Effective as of the Effective Date, the
definition of Elected Rate shall mean the Adjusted One Month LIBOR
Rate. Effective as of the Effective Date, the only rate
available to Borrower shall be the Adjusted One Month LIBOR Rate
and the Default Rate (if applicable).
5. Modification
of Loan Agreement . Commencing on the Effective Date
the following definitions in Section 1.01 of the Loan Agreement are
hereby deleted in their entirety and replaced with the
following:
" Debt Service Coverage Ratio " shall
mean the ratio of (a) the annualized Net Operating Income from the Premises to
(b) the Annual Debt Service.
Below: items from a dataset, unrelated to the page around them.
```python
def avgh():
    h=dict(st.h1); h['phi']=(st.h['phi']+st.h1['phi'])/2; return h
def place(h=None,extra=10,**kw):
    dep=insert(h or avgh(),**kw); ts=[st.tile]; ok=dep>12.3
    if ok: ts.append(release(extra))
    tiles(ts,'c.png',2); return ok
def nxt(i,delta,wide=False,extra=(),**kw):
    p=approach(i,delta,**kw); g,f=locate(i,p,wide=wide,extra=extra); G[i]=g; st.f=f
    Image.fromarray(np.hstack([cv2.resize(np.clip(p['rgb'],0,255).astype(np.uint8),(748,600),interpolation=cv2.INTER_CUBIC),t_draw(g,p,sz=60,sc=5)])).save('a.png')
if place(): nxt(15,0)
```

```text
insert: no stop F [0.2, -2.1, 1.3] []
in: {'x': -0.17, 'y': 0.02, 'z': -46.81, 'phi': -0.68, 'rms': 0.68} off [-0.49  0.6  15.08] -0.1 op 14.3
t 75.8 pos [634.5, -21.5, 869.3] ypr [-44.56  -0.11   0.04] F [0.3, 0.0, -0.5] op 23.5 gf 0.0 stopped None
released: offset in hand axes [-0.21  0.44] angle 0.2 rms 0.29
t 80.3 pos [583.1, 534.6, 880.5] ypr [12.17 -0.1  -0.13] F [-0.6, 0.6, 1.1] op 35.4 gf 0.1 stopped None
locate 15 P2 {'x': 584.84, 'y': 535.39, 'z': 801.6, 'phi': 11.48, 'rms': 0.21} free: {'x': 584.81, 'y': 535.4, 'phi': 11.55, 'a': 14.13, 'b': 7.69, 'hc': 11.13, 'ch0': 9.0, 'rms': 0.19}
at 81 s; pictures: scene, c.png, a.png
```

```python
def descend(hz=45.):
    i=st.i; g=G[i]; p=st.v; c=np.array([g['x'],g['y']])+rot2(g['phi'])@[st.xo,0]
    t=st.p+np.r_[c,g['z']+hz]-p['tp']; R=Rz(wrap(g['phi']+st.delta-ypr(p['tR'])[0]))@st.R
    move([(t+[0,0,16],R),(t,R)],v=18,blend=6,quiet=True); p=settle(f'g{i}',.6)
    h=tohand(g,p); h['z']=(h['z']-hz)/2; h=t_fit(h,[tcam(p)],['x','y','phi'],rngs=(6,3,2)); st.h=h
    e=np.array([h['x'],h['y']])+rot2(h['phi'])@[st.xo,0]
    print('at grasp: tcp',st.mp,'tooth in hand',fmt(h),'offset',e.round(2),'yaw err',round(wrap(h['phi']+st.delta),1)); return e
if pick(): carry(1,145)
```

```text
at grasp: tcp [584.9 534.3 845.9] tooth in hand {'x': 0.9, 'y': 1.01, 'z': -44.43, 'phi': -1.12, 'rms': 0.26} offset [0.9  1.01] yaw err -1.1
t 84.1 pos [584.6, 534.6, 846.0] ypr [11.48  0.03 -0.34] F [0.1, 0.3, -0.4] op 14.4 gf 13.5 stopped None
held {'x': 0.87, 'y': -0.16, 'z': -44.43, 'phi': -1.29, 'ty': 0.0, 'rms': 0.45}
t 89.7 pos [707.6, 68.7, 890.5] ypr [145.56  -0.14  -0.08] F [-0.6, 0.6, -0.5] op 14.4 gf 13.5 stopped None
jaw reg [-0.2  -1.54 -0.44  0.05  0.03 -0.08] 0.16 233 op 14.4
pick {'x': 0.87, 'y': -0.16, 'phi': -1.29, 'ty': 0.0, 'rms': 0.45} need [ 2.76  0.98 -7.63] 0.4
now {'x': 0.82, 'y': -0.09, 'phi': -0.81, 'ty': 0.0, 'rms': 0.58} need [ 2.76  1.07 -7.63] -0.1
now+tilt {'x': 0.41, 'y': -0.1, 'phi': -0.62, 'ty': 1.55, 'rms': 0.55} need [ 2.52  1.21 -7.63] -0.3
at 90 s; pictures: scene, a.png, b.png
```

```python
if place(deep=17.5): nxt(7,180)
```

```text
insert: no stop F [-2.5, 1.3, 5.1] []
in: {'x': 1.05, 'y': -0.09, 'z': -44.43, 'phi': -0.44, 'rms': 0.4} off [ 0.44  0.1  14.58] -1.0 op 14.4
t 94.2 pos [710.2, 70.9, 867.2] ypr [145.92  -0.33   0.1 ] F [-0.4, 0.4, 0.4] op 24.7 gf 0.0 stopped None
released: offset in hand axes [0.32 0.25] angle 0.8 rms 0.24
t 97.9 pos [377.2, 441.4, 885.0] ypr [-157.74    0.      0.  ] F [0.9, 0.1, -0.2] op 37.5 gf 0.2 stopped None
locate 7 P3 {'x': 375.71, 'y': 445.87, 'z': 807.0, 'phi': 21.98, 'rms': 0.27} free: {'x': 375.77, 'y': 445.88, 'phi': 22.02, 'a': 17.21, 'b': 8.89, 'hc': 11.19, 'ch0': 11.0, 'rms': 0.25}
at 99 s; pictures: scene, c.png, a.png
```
Such Debt Service
Coverage Ratio will be
measured and tested as of June 30, 2008 and every three (3)
months thereafter as
calculated on a rolling annual basis until the First Extended
Maturity Date, or the Second Extended Maturity Date, if applicable.
Borrower shall provide U.S. Bank with a compliance certificate
detailing the covenant calculation and its compliance within thirty
(30) days subsequent to each calendar quarter end.